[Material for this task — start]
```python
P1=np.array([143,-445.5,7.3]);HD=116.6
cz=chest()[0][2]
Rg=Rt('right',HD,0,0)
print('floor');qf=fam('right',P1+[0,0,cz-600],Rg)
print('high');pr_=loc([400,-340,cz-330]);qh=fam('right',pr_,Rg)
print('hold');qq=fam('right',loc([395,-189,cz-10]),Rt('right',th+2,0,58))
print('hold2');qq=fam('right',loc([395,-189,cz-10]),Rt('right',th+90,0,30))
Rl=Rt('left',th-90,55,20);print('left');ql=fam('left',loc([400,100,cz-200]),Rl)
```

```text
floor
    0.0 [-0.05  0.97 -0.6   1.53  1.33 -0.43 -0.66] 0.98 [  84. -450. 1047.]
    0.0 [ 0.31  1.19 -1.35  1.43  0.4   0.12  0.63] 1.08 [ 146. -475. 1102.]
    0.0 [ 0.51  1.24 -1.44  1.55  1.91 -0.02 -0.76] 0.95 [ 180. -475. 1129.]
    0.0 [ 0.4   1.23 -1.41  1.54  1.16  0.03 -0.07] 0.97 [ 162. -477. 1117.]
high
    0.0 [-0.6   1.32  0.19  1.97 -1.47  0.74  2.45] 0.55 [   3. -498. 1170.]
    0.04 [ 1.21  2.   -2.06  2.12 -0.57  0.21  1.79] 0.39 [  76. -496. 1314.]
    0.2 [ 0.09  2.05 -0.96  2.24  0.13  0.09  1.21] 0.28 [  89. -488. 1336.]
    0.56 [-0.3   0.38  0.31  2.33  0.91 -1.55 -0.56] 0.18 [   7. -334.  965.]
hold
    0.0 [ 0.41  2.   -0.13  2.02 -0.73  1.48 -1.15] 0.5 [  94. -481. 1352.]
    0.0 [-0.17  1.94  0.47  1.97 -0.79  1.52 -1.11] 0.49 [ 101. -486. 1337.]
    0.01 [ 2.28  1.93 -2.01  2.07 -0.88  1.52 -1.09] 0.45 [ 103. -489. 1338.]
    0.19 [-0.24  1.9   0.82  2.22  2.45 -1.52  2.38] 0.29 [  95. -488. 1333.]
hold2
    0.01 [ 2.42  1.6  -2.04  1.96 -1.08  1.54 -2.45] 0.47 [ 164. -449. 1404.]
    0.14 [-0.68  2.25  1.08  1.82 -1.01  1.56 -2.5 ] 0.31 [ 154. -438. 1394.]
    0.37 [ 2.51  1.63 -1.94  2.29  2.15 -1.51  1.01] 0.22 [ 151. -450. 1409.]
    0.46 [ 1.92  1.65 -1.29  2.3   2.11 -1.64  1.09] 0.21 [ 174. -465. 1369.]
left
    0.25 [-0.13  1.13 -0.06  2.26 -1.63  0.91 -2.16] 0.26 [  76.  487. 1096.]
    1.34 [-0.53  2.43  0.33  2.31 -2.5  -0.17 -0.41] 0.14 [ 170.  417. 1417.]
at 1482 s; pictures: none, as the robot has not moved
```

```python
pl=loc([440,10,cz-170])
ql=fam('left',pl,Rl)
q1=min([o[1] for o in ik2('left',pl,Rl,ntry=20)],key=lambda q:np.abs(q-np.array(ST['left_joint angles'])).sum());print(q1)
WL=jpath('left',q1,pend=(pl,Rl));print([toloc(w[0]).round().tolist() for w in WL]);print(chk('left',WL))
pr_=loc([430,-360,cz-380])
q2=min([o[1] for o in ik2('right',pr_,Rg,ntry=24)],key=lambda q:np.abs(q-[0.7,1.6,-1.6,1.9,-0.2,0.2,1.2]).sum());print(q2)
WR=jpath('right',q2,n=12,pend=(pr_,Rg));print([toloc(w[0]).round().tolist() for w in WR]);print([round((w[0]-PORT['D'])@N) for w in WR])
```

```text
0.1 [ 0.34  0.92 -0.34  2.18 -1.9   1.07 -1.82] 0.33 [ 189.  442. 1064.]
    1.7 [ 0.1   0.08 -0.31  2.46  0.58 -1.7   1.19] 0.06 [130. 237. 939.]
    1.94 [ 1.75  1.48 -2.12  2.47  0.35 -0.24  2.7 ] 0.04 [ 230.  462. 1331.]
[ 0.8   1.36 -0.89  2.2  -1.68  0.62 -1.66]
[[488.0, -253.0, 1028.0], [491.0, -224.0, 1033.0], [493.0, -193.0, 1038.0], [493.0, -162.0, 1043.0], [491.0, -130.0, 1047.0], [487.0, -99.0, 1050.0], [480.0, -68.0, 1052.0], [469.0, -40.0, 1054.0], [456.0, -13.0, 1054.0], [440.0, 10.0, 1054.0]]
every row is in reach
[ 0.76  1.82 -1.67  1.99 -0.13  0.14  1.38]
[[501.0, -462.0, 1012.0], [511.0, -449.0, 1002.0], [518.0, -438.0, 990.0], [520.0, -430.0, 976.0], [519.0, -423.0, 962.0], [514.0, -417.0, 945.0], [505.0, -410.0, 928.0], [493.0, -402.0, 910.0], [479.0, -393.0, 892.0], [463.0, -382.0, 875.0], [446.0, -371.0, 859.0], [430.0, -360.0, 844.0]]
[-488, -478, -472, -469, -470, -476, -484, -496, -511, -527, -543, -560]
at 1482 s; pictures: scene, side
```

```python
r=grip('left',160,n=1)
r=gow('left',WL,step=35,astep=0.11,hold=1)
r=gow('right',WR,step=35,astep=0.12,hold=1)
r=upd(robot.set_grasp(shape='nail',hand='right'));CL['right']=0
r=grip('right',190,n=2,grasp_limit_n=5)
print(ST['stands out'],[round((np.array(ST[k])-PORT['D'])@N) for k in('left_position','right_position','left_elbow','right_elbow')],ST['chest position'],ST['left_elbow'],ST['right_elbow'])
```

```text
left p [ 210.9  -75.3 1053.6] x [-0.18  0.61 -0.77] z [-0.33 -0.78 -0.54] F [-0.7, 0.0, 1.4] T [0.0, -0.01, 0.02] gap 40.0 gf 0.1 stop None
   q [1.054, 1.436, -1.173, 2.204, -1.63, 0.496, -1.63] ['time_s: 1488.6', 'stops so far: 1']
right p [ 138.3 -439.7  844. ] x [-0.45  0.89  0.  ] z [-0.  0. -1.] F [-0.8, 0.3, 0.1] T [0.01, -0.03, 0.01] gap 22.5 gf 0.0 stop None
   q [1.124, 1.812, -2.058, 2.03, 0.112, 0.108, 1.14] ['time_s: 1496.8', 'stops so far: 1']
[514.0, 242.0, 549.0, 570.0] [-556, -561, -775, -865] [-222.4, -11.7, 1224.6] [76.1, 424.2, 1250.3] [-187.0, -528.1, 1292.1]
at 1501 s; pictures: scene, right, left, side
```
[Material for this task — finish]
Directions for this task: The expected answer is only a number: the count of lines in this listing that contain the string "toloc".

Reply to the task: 2